# Duplicate DQ Check Records

> Passed QA twice. That's the problem.

Canonical URL: <https://datadriven.io/problems/duplicate_dq_check_records>

Domain: SQL · Difficulty: medium · Seniority: L3

## Problem

A downstream team reported that some entries in the data quality checks table appear more than once for the same table and column combination. Surface any table-and-column pairs that have multiple records, along with the duplicate count.

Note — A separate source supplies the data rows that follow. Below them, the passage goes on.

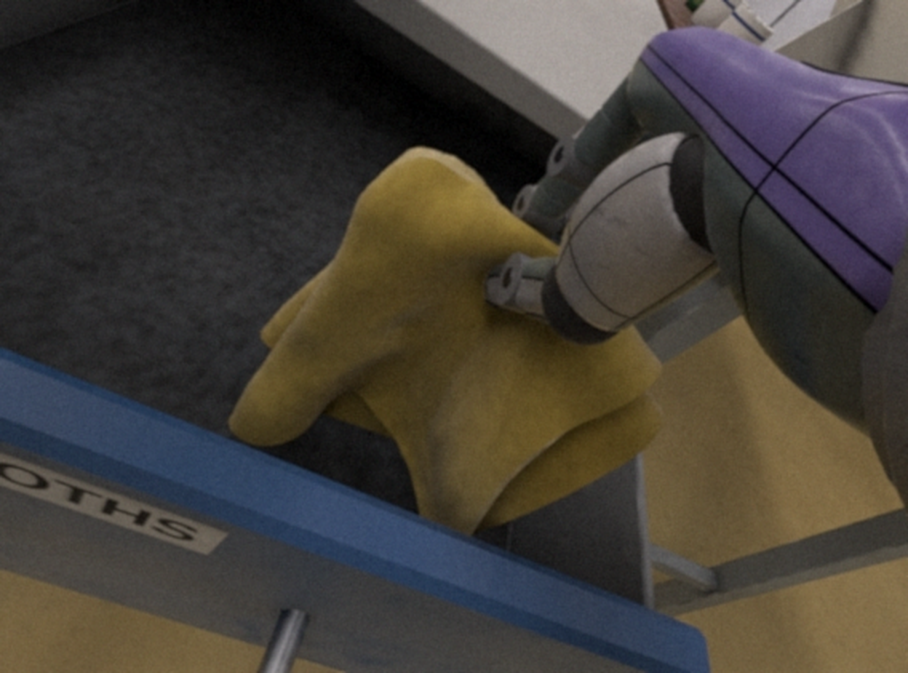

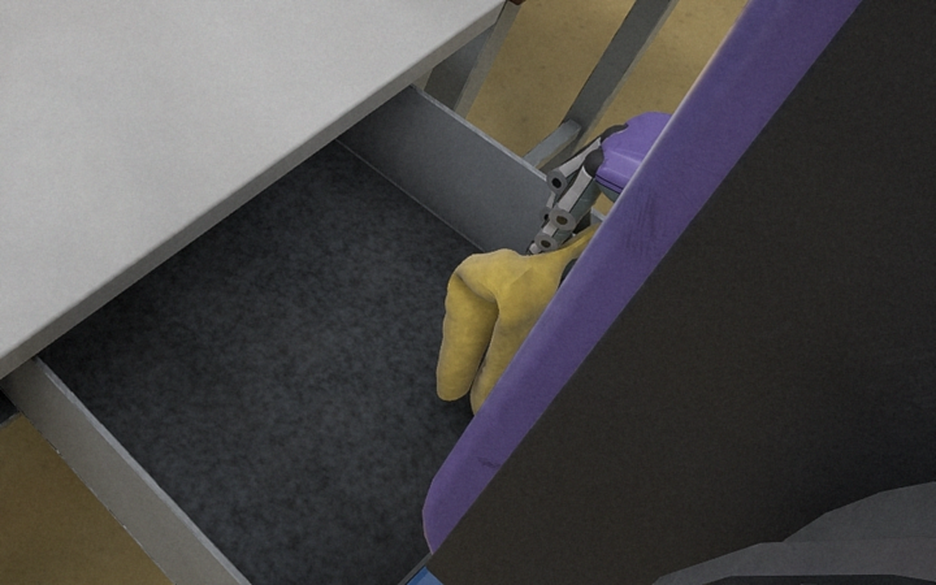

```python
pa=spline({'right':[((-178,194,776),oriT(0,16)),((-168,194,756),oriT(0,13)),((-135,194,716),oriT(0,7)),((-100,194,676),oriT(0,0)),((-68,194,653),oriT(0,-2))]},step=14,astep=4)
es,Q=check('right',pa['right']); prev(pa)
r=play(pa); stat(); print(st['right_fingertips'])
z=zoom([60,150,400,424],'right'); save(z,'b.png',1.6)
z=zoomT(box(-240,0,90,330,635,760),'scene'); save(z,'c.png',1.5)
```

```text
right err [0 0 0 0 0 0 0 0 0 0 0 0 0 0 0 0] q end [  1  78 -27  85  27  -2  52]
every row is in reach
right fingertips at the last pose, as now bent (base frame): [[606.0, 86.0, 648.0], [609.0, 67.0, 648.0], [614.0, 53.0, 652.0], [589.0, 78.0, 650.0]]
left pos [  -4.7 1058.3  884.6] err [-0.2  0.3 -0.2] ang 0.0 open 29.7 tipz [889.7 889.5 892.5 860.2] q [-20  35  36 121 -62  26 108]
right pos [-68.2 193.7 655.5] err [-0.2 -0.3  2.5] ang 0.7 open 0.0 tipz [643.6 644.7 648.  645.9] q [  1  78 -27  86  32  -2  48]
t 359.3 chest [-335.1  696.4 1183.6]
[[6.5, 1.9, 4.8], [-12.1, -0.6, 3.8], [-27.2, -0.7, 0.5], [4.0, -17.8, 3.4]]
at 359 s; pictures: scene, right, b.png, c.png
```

## Worked solution and explanation

### Why this problem exists in real interviews

Duplicate detection is one of the most common data quality tasks in production pipelines. This tests whether you understand the `GROUP BY` / `HAVING` pattern and whether you correctly identify which columns define a "duplicate."

---

### Break down the requirements

#### Step 1: Group by the duplicate key

`GROUP BY tbl_name, col_name` treats each table-column pair as a distinct entity, matching the prompt's definition of duplicates.

#### Step 2: Filter with HAVING

`HAVING COUNT(*) > 1` keeps only groups with multiple records. Include `COUNT(*)` in the SELECT for the duplicate count.

#### Step 3: Order for readability

Sort by `dup_count DESC` so the worst offenders appear first for triage.

---

### The solution

**GROUP BY with HAVING for duplicate detection**

```sql
SELECT tbl_name, col_name, COUNT(*) AS dup_count
FROM dq_checks
GROUP BY tbl_name, col_name
HAVING COUNT(*) > 1
ORDER BY dup_count DESC
```

> **Cost Analysis**
>
> Single pass over 800K rows with hash aggregation. A composite index on `(tbl_name, col_name)` enables an index-only scan.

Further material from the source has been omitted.